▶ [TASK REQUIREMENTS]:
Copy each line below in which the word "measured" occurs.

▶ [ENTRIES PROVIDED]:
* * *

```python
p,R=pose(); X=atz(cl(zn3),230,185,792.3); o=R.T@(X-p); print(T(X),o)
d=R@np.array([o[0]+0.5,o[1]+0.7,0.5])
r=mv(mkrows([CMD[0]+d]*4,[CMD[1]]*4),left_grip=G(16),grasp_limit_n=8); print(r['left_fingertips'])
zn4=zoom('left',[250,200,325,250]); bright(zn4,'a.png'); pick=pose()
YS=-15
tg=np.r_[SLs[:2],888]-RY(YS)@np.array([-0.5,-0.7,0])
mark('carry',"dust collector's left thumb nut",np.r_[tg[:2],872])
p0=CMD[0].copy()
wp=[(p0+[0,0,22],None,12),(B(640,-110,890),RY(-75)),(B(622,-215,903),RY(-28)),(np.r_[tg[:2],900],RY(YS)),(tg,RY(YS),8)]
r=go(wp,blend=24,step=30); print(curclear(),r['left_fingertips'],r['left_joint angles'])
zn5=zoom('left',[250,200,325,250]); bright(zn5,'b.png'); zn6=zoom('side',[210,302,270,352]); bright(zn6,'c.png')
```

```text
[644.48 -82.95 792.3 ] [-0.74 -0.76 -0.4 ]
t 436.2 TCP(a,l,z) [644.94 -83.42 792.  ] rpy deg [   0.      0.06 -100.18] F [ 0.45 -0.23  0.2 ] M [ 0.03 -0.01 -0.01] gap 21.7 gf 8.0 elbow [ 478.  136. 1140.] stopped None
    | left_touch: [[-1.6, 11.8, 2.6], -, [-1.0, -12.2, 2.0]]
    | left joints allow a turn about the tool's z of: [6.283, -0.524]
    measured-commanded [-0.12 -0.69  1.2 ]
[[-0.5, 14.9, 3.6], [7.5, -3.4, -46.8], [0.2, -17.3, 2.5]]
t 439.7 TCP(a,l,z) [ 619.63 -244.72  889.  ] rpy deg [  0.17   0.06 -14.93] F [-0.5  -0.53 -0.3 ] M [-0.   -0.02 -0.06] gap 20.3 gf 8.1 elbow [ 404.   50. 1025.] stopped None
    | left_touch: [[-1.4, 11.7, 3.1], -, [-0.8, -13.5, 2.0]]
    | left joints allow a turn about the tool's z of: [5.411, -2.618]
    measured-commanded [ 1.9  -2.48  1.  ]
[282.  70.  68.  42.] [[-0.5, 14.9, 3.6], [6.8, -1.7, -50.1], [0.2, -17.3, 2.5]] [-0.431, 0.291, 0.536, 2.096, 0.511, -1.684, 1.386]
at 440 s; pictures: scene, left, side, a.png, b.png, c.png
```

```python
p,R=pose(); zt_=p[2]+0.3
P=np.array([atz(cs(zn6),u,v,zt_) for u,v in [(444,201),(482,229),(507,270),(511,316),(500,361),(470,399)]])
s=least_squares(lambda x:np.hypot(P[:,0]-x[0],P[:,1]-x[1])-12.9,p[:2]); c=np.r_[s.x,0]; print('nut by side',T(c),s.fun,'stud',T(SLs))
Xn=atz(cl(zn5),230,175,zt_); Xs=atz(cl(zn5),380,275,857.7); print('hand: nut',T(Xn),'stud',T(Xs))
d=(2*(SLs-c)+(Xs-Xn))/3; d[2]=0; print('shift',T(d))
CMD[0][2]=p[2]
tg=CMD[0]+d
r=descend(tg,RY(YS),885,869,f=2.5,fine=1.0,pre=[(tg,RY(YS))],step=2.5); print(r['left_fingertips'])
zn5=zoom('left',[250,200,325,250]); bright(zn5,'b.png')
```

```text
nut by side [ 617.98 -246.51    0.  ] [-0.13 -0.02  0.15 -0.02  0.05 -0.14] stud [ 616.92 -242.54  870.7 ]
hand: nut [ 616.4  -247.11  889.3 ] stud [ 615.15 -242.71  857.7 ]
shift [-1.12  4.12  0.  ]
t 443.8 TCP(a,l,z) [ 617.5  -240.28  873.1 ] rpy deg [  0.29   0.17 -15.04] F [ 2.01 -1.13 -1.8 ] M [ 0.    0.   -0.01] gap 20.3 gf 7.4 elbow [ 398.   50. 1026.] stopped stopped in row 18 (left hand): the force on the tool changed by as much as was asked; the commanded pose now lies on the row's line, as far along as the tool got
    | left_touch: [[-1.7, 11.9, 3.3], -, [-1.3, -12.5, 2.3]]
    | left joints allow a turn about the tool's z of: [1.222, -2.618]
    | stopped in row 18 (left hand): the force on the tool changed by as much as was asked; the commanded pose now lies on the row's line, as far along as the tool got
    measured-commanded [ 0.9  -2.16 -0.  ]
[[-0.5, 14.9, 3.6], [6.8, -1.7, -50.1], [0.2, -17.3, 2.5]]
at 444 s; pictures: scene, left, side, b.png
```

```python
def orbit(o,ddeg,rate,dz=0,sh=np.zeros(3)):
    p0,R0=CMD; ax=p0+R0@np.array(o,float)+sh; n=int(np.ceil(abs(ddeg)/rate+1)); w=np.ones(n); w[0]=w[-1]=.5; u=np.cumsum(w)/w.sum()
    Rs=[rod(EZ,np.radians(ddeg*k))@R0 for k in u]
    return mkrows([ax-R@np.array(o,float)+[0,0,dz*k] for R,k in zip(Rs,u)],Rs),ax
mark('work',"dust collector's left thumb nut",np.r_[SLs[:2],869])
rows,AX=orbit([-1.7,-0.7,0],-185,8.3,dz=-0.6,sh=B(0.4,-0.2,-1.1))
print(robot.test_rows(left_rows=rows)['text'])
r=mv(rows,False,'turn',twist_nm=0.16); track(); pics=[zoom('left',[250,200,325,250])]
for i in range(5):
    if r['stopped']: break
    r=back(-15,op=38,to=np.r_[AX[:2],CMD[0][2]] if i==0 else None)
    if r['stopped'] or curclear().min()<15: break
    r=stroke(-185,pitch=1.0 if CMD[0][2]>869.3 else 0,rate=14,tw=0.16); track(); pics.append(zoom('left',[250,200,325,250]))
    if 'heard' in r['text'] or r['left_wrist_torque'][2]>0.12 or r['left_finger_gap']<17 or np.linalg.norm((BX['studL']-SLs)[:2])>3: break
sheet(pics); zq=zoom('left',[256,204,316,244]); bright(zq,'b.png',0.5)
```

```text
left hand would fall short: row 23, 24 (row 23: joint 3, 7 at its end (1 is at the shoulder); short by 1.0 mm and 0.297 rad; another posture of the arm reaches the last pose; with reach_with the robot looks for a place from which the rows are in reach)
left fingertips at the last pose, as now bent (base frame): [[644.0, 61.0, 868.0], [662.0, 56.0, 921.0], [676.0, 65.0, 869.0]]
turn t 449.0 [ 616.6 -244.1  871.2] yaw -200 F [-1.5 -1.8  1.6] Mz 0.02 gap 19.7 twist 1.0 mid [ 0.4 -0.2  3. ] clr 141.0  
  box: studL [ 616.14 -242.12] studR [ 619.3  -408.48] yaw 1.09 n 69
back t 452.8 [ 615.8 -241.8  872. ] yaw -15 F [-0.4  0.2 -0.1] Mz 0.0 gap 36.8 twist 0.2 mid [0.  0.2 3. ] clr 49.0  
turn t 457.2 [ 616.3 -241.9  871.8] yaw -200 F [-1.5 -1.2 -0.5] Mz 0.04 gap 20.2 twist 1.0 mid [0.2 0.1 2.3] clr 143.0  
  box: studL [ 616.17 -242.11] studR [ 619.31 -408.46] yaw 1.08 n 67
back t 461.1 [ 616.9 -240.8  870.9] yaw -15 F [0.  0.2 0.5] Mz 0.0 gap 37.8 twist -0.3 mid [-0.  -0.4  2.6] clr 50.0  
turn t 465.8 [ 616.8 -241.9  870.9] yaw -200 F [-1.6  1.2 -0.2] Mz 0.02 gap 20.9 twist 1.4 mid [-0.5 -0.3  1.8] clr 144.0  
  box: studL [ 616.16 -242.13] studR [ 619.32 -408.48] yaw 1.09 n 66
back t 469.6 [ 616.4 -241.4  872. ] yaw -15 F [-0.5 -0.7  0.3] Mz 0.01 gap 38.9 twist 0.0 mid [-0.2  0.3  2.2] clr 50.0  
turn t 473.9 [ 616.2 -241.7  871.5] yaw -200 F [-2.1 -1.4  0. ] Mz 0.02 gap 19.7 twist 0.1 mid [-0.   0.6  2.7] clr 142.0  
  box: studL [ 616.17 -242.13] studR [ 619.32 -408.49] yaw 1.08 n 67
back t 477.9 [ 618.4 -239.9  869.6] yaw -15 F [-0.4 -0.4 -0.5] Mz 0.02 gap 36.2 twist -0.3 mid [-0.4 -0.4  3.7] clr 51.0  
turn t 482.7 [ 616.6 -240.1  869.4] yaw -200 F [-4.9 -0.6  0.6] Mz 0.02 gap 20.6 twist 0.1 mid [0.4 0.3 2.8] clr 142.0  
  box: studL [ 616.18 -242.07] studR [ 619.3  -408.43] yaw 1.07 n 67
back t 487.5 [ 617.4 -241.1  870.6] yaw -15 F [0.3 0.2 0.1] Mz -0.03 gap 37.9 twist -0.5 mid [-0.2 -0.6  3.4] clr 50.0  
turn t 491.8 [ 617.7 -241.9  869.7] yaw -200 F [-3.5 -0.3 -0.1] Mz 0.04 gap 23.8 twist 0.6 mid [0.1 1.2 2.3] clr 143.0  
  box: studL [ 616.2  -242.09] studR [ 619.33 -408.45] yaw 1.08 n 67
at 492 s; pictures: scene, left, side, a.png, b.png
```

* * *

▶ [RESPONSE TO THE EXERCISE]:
    measured-commanded [-0.12 -0.69  1.2 ]
    measured-commanded [ 1.9  -2.48  1.  ]
    measured-commanded [ 0.9  -2.16 -0.  ]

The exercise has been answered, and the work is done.